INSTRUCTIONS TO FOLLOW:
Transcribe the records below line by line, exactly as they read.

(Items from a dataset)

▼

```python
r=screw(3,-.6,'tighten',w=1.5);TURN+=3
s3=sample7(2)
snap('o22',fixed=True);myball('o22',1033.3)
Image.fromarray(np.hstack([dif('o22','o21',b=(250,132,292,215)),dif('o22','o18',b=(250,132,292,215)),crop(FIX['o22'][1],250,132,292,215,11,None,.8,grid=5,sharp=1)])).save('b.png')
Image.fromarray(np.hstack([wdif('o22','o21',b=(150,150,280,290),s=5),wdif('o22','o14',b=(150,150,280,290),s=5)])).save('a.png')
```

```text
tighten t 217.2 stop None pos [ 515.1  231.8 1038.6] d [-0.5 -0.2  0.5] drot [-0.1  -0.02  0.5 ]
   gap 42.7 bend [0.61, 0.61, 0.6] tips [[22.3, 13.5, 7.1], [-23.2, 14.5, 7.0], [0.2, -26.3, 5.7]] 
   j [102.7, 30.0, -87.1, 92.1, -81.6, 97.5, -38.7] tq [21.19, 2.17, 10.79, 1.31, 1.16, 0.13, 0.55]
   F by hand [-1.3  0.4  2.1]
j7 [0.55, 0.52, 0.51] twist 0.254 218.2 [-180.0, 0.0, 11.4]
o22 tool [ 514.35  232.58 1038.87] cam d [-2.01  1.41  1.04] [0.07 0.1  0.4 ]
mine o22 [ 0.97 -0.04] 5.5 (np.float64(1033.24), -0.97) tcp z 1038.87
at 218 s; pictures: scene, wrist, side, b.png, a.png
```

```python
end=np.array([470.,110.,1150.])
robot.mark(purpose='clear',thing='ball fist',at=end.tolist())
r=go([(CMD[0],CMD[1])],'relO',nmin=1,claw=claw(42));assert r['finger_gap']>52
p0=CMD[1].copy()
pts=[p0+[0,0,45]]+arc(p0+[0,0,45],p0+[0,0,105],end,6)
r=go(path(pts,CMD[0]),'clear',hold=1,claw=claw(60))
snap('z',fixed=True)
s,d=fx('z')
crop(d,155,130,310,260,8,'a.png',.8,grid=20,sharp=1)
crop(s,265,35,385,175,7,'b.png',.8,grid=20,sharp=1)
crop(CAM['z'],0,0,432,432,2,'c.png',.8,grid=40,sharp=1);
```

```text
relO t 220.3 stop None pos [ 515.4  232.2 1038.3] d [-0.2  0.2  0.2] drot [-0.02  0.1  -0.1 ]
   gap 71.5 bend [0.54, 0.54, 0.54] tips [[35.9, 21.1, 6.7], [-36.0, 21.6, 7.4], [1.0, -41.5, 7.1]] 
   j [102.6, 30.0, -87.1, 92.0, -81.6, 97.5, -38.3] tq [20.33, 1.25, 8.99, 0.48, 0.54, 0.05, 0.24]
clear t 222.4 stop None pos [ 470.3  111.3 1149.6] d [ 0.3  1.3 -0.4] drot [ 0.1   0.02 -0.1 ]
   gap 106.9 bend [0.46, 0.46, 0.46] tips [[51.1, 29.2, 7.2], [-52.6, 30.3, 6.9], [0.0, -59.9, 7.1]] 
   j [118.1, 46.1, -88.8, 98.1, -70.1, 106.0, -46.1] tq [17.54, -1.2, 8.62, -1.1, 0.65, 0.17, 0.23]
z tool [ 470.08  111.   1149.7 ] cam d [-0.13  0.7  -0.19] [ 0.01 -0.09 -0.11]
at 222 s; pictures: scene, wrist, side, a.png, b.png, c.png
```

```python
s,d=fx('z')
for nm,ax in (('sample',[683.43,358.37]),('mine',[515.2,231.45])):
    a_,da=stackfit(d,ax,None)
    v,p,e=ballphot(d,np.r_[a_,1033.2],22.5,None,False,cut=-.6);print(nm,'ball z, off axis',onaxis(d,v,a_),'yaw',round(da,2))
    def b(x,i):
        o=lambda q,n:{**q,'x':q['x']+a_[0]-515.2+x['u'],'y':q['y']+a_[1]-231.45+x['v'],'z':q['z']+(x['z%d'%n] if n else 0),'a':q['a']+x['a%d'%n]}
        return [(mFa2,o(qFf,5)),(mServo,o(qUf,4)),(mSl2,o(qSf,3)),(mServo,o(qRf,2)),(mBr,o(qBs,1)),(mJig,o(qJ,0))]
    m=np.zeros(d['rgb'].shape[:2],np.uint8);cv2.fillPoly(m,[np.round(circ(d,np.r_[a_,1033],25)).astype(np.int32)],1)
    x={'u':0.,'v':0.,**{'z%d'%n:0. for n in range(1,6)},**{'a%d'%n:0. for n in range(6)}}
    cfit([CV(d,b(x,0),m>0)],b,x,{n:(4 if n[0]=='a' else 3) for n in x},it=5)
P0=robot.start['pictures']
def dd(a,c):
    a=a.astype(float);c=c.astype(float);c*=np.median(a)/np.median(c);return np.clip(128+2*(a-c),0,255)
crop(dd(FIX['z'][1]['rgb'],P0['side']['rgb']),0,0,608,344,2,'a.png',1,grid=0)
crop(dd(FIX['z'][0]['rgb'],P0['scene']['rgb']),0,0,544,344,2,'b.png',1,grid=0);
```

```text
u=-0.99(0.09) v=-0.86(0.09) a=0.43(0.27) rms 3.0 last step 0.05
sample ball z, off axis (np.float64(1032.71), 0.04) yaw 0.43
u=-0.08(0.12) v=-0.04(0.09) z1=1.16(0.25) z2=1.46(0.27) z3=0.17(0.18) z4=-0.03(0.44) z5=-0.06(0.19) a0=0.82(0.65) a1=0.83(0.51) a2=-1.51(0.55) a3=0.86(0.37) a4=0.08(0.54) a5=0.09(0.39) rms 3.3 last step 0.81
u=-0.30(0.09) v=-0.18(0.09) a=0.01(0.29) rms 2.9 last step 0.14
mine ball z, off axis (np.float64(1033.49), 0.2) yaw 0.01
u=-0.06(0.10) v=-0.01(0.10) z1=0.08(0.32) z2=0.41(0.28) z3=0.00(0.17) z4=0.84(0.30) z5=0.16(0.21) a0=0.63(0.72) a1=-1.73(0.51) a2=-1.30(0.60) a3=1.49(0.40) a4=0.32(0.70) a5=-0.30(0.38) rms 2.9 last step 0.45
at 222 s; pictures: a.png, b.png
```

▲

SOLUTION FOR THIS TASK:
```python
r=screw(3,-.6,'tighten',w=1.5);TURN+=3
s3=sample7(2)
snap('o22',fixed=True);myball('o22',1033.3)
Image.fromarray(np.hstack([dif('o22','o21',b=(250,132,292,215)),dif('o22','o18',b=(250,132,292,215)),crop(FIX['o22'][1],250,132,292,215,11,None,.8,grid=5,sharp=1)])).save('b.png')
Image.fromarray(np.hstack([wdif('o22','o21',b=(150,150,280,290),s=5),wdif('o22','o14',b=(150,150,280,290),s=5)])).save('a.png')
```

```text
tighten t 217.2 stop None pos [ 515.1  231.8 1038.6] d [-0.5 -0.2  0.5] drot [-0.1  -0.02  0.5 ]
   gap 42.7 bend [0.61, 0.61, 0.6] tips [[22.3, 13.5, 7.1], [-23.2, 14.5, 7.0], [0.2, -26.3, 5.7]] 
   j [102.7, 30.0, -87.1, 92.1, -81.6, 97.5, -38.7] tq [21.19, 2.17, 10.79, 1.31, 1.16, 0.13, 0.55]
   F by hand [-1.3  0.4  2.1]
j7 [0.55, 0.52, 0.51] twist 0.254 218.2 [-180.0, 0.0, 11.4]
o22 tool [ 514.35  232.58 1038.87] cam d [-2.01  1.41  1.04] [0.07 0.1  0.4 ]
mine o22 [ 0.97 -0.04] 5.5 (np.float64(1033.24), -0.97) tcp z 1038.87
at 218 s; pictures: scene, wrist, side, b.png, a.png
```

```python
end=np.array([470.,110.,1150.])
robot.mark(purpose='clear',thing='ball fist',at=end.tolist())
r=go([(CMD[0],CMD[1])],'relO',nmin=1,claw=claw(42));assert r['finger_gap']>52
p0=CMD[1].copy()
pts=[p0+[0,0,45]]+arc(p0+[0,0,45],p0+[0,0,105],end,6)
r=go(path(pts,CMD[0]),'clear',hold=1,claw=claw(60))
snap('z',fixed=True)
s,d=fx('z')
crop(d,155,130,310,260,8,'a.png',.8,grid=20,sharp=1)
crop(s,265,35,385,175,7,'b.png',.8,grid=20,sharp=1)
crop(CAM['z'],0,0,432,432,2,'c.png',.8,grid=40,sharp=1);
```

```text
relO t 220.3 stop None pos [ 515.4  232.2 1038.3] d [-0.2  0.2  0.2] drot [-0.02  0.1  -0.1 ]
   gap 71.5 bend [0.54, 0.54, 0.54] tips [[35.9, 21.1, 6.7], [-36.0, 21.6, 7.4], [1.0, -41.5, 7.1]] 
   j [102.6, 30.0, -87.1, 92.0, -81.6, 97.5, -38.3] tq [20.33, 1.25, 8.99, 0.48, 0.54, 0.05, 0.24]
clear t 222.4 stop None pos [ 470.3  111.3 1149.6] d [ 0.3  1.3 -0.4] drot [ 0.1   0.02 -0.1 ]
   gap 106.9 bend [0.46, 0.46, 0.46] tips [[51.1, 29.2, 7.2], [-52.6, 30.3, 6.9], [0.0, -59.9, 7.1]] 
   j [118.1, 46.1, -88.8, 98.1, -70.1, 106.0, -46.1] tq [17.54, -1.2, 8.62, -1.1, 0.65, 0.17, 0.23]
z tool [ 470.08  111.   1149.7 ] cam d [-0.13  0.7  -0.19] [ 0.01 -0.09 -0.11]
at 222 s; pictures: scene, wrist, side, a.png, b.png, c.png
```

```python
s,d=fx('z')
for nm,ax in (('sample',[683.43,358.37]),('mine',[515.2,231.45])):
    a_,da=stackfit(d,ax,None)
    v,p,e=ballphot(d,np.r_[a_,1033.2],22.5,None,False,cut=-.6);print(nm,'ball z, off axis',onaxis(d,v,a_),'yaw',round(da,2))
    def b(x,i):
        o=lambda q,n:{**q,'x':q['x']+a_[0]-515.2+x['u'],'y':q['y']+a_[1]-231.45+x['v'],'z':q['z']+(x['z%d'%n] if n else 0),'a':q['a']+x['a%d'%n]}
        return [(mFa2,o(qFf,5)),(mServo,o(qUf,4)),(mSl2,o(qSf,3)),(mServo,o(qRf,2)),(mBr,o(qBs,1)),(mJig,o(qJ,0))]
    m=np.zeros(d['rgb'].shape[:2],np.uint8);cv2.fillPoly(m,[np.round(circ(d,np.r_[a_,1033],25)).astype(np.int32)],1)
    x={'u':0.,'v':0.,**{'z%d'%n:0. for n in range(1,6)},**{'a%d'%n:0. for n in range(6)}}
    cfit([CV(d,b(x,0),m>0)],b,x,{n:(4 if n[0]=='a' else 3) for n in x},it=5)
P0=robot.start['pictures']
def dd(a,c):
    a=a.astype(float);c=c.astype(float);c*=np.median(a)/np.median(c);return np.clip(128+2*(a-c),0,255)
crop(dd(FIX['z'][1]['rgb'],P0['side']['rgb']),0,0,608,344,2,'a.png',1,grid=0)
crop(dd(FIX['z'][0]['rgb'],P0['scene']['rgb']),0,0,544,344,2,'b.png',1,grid=0);
```

```text
u=-0.99(0.09) v=-0.86(0.09) a=0.43(0.27) rms 3.0 last step 0.05
sample ball z, off axis (np.float64(1032.71), 0.04) yaw 0.43
u=-0.08(0.12) v=-0.04(0.09) z1=1.16(0.25) z2=1.46(0.27) z3=0.17(0.18) z4=-0.03(0.44) z5=-0.06(0.19) a0=0.82(0.65) a1=0.83(0.51) a2=-1.51(0.55) a3=0.86(0.37) a4=0.08(0.54) a5=0.09(0.39) rms 3.3 last step 0.81
u=-0.30(0.09) v=-0.18(0.09) a=0.01(0.29) rms 2.9 last step 0.14
mine ball z, off axis (np.float64(1033.49), 0.2) yaw 0.01
u=-0.06(0.10) v=-0.01(0.10) z1=0.08(0.32) z2=0.41(0.28) z3=0.00(0.17) z4=0.84(0.30) z5=0.16(0.21) a0=0.63(0.72) a1=-1.73(0.51) a2=-1.30(0.60) a3=1.49(0.40) a4=0.32(0.70) a5=-0.30(0.38) rms 2.9 last step 0.45
at 222 s; pictures: a.png, b.png
```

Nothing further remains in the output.